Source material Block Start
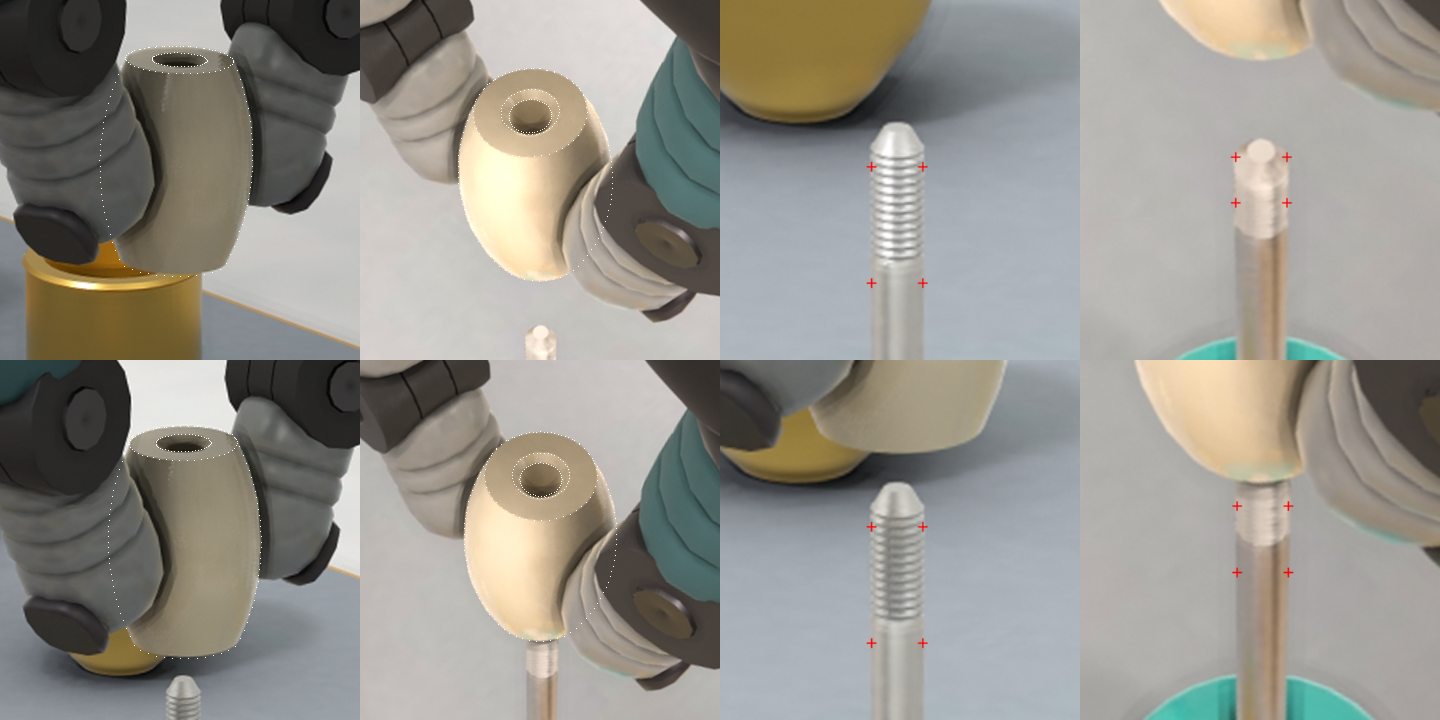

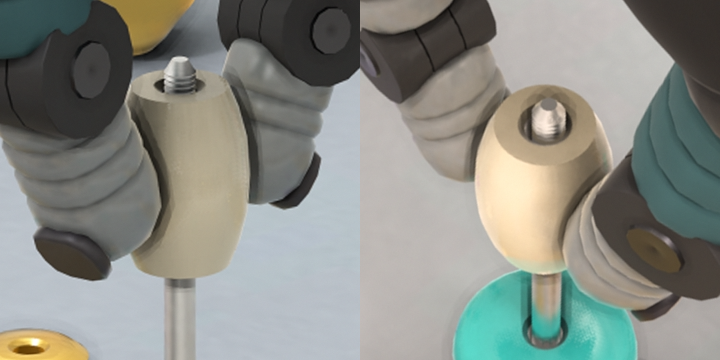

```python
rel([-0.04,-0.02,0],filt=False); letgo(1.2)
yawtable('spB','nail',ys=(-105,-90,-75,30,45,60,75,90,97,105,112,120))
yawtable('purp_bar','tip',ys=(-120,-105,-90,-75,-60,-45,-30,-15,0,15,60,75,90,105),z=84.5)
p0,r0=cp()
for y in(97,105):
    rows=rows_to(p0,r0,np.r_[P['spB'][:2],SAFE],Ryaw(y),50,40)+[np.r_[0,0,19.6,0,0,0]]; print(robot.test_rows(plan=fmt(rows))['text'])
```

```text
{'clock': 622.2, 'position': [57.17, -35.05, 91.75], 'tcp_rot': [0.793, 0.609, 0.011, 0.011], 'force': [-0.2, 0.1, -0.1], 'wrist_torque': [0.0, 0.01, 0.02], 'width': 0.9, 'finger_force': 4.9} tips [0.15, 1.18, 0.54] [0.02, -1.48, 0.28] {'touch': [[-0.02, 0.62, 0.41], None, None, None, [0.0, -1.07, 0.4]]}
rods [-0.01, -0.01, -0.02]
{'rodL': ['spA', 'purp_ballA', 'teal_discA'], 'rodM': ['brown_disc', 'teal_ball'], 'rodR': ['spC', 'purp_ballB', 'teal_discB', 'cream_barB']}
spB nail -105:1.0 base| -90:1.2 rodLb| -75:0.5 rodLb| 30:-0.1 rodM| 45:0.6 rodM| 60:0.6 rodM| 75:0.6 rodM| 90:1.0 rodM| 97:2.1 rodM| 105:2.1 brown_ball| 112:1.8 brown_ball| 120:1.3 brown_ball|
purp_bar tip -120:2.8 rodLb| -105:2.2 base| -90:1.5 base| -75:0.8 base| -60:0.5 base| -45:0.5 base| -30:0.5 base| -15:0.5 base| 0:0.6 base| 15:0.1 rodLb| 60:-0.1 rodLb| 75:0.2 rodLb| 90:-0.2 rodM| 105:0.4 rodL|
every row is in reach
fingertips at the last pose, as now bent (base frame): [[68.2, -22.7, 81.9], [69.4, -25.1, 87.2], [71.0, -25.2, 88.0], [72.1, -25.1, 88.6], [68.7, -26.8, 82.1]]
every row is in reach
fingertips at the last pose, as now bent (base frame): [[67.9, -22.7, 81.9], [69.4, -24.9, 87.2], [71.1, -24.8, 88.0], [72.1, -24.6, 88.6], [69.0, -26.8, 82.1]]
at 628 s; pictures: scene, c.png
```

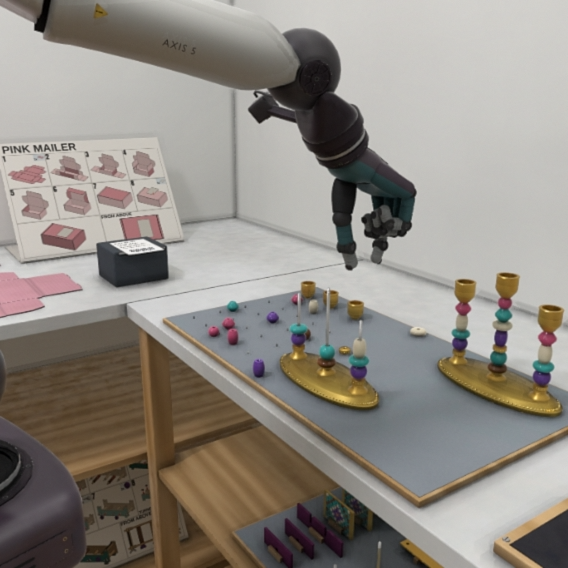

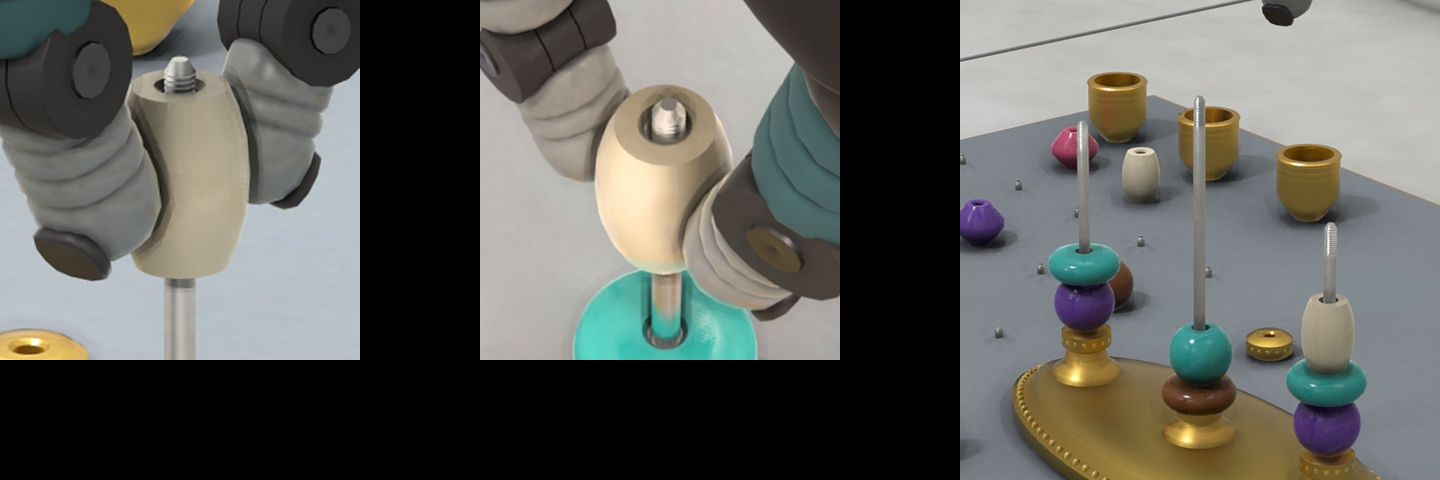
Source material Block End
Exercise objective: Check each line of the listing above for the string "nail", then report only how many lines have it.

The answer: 2